FANCY !! 2016, July 7th
I always thought that I have been projecting myself as a simple, grounded, down to earth gypsy granola kind of being, yet with an occasional eccentric flair. But among my weekly trip to the dry cleaners, I have noticed that the owner, Mr Young, a middle aged salt and pepper Korean man with permanent smile on his face, regularly wressles with my chiffon.
He hangs up my gown, throws himself on the ground, and while on his knees, he trys to figure out what these layers of fabric are. He flipps around the garment, counting the layers, a perplexed expression in his eyes - as though he is on the verge of an enormous discovery or brake-through - eager to conclude his discovery... What is this? wether silk or cotton or linen, I always feel like I’m about to get into trouble.
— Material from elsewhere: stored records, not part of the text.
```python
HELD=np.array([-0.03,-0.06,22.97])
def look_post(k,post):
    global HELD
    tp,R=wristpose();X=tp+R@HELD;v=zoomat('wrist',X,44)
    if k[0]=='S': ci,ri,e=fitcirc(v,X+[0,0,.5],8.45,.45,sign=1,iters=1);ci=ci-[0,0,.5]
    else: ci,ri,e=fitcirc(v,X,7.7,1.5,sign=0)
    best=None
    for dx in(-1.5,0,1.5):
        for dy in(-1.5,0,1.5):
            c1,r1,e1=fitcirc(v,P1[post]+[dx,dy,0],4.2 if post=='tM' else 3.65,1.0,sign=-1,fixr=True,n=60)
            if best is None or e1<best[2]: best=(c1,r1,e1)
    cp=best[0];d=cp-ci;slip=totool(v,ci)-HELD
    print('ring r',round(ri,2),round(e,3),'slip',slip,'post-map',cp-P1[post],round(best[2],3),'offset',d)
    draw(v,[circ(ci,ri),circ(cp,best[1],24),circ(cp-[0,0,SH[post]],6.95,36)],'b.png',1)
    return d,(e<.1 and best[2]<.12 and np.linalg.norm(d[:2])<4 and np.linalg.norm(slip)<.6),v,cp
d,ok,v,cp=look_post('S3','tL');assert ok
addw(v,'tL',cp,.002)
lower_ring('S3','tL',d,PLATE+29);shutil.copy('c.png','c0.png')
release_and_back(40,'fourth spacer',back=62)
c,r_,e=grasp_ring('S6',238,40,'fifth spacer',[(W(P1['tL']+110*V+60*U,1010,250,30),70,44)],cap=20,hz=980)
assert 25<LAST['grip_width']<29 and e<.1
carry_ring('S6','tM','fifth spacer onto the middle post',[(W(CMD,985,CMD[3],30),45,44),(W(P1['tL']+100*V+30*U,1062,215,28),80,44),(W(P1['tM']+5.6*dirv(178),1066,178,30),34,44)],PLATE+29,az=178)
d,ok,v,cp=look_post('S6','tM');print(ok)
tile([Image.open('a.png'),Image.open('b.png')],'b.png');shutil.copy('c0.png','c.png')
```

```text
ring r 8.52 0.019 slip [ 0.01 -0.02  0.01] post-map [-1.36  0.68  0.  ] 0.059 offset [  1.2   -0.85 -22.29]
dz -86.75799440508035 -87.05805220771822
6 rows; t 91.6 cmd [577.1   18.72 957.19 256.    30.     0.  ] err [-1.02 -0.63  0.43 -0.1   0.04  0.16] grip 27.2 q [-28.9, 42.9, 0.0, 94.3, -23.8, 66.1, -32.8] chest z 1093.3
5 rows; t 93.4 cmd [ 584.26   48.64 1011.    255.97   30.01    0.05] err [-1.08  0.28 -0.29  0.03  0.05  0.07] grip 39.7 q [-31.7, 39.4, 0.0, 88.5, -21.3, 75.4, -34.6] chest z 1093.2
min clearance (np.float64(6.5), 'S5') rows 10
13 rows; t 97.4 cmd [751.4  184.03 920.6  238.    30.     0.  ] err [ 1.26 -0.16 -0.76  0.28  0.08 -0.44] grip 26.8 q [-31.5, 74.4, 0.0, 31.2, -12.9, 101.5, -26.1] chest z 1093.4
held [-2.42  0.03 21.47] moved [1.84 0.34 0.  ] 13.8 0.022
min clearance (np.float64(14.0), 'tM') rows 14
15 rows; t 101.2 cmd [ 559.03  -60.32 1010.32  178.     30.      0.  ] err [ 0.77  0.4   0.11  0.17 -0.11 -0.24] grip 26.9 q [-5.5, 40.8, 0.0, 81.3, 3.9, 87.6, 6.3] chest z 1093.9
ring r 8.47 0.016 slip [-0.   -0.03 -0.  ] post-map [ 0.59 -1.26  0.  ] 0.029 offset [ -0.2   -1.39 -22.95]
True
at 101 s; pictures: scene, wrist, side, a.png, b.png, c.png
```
He rushes to the counter and anxiously communicates with his wife, after which they shake their heads in affirmative exchange. The smile intimately at each other, he picks up his pen and notes on the receipt: FANCY.
My son's pants were listed as.....pants
His jacket where listed as.....jackets
But all of my items where listed as : Fancy
After several trips of this sort I was forced to take a closer look into the matter and honestly address the question: am I fancy? And if so, why? What dies this mean? By definition Fancy stands for: unusual, designed to impress, elaborate on a structure, a costume made for someone and meant to look like one that belongs to a famous person…. and all these where not even my stage clothes!
Well OK! I must admit!
I tediously line up a pair of jeans and top to simply attend coffee date with friends ;
a certain twist must prevail. Furry pockets, or rhinestone little fishnets for the calf...
I might indeed have a “dress it up side” I was born to. OK?
Perhaps I should feel kind of guilty to be twirling in a floor length skirt while hanging out with my friends. But I have come to realize that I have been making a conscious effort to simply blend in on a gray Monday, as I join the subway crowd. Undecided…I dressed down, then dress right back up... I must be me; I should blend in. I dress down again.
I uncolorize, de-heel, unglossify, render myself less noticeable.
I take the time to depersonalize myself to go with the flow; to get things done amongst the mighty wave of black, blue-ish and grey-ish blue jeans, tee-shirts and ocean of pastels...New-Yorkers.
Why? why! Yes! WHY?
I have come to better understand why I grow wings when I land on my island.
It’s a no brainer. I let go… I am me spontaneously me. No question about it...
No analytical skill needed to figure it out.
I can finally be ME: flashy, unpredictable, uncensored, and floor-lengh skirted. Me.
Distinct , Dignified.Free flowing ME ...Loudly me!
Because I turn around, take a look, and see myself mirroired in women who look exactly like me : Orange, white, linen, fushia, big bright yellow and unapologetic day queen...Like me…
I am actually the daughter of fancy… or culturally Fancy! at this point...
Now, when I go to Mr. Young ,he welcomes me with the same wide smile after my trips to my homeland. We laugh loudly; I spoil him with coffee bags from Haiti, and fully embrace my title with no shame: I say: “yes Fancy is here!!! Fancy is back!”